2月13日、日本漫画協会は、マンガの「海賊版サイト」の広がりを受け、これらのサイトを批判する異例の声明を発表しました。
著作権侵害はもちろん、さまざまな問題をはらんでいる海賊版サイトですが、どう捉えていくべきなのでしょうか。
サイトの主な収入源は広告費
海賊版サイトでは、マンガの単行本や雑誌がネット上で違法に公開されています。その主な収入源は広告費ですが、無断で作品を公開している海賊版サイトで上がった利益は、作家に還元されることがありません。
一方、海賊版サイトとしてしばしば名前が挙がる「漫画村」は、「ウェブ上にある画像データをクローンして表示している」として、違法性はないと主張しています。また、日本の法律では、そうしたサイトの閲覧そのものは違法ではありません。
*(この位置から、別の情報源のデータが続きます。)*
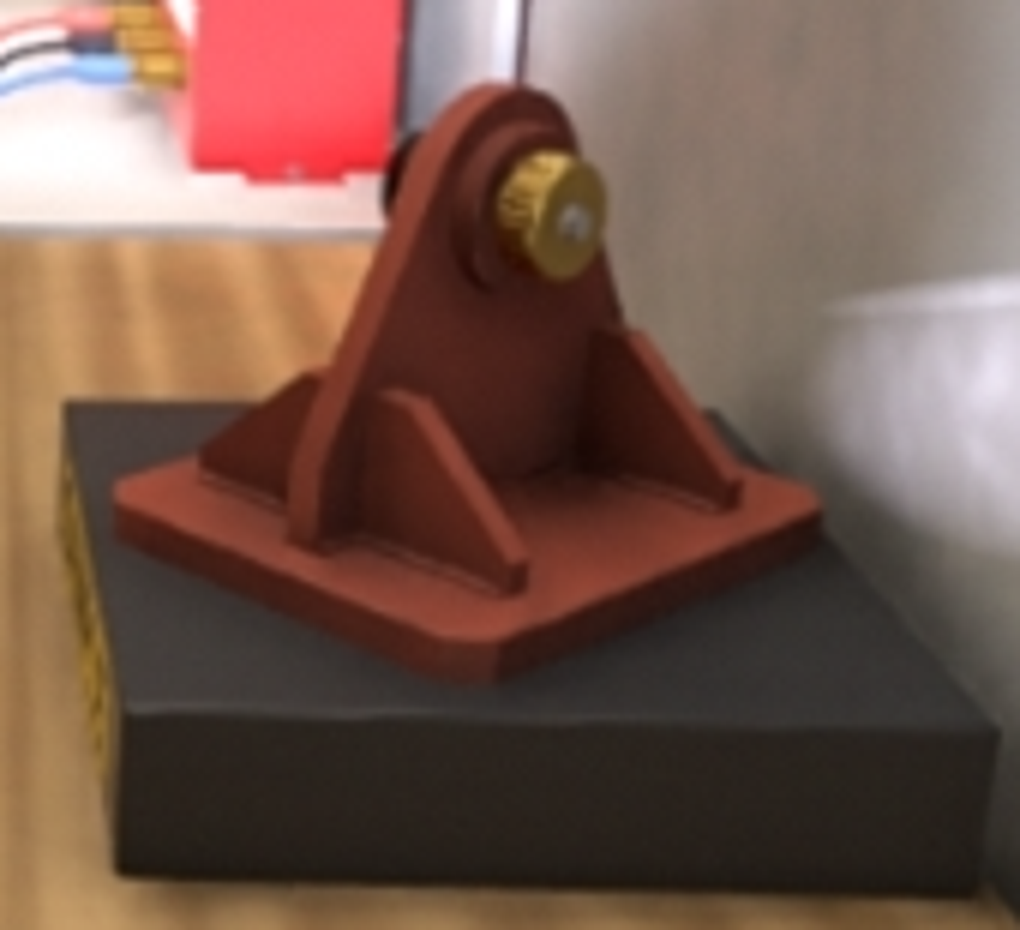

このような海賊版サイトは、利用者が約23万人とも言われており、それに伴う経済損失は500億円と推計されています。今回の日本漫画協会の声明では、現状のような状態が続けば作家は作品を作り続けられず、漫画文化が衰退してしまうことが危惧されていました。
売上減の「本当の原因」は?
しかし、コミックやマンガ雑誌の売上が落ちているのは海賊版の影響とは言えないと主張する漫画家もいます。『ブラックジャックによろしく』などの作者・佐藤秀峰氏や、『やれたかも委員会』の作者・吉田貴司氏が挙げられます。
彼らは、「違法なデータサービスはどの時代にもあり、いま必要なのは海賊版サイトを批判することではなく、それに対抗しうる新たな合法のサービスを作り上げることだ」と言います。
また、海賊版サイトを撲滅したからといって、雑誌や単行本の売り上げが伸びるとも限りません。電子コミックにおける有料サービスの市場はここ数年で大きく成長していることに加え、古本や図書館、漫画喫茶など、正規本より安く漫画を読めるサービスはすでに存在しているからです。
音楽業界で、違法ダウンロードに対抗してiTunesやSpotifyが台頭してきたことも鑑み、そうしたストリーミングサイトと同様のシステムを出版社がつくることが求められているとも言えます。そうした観点で、「違法サイトの存在によって、初めて業界はその体制を時代に合わせて変えられる」という意見もあるようです。
子どもはどう考えて使っている?
とはいえ、「海賊版に対抗する新たなサイトがないこと」は、違法サイトを閲覧してよい理由にはなりません。
小中学生の違法サイト利用者の中には、サイトが違法であるとわかった上で利用している人も一定数いるようです。こうした状態は、モノに対する価値観に大きく影響します。消費者としては、安く済むならそのほうが良いかもしれませんが、そうした意識はモノ、ひいては労働や創作の価値を下げることにもつながりかねません。
実際上でのリスク
加えて、海賊版サイトにはウイルスが仕組まれているものもある、と言われています。実際、そのサイトにアクセスしただけで不正なプログラムが作動し、利用者の端末に大きな負荷がかかるようなサイトも見つかっています。そしてこれらのウイルスは、個人情報を抜き取るようなものにいつ変わってもおかしくありません。
道義的な意味だけでなく、実質的な意味でこうしたリスクを避けるためにも、海賊版サイトでの閲覧は控えるべきではないでしょうか。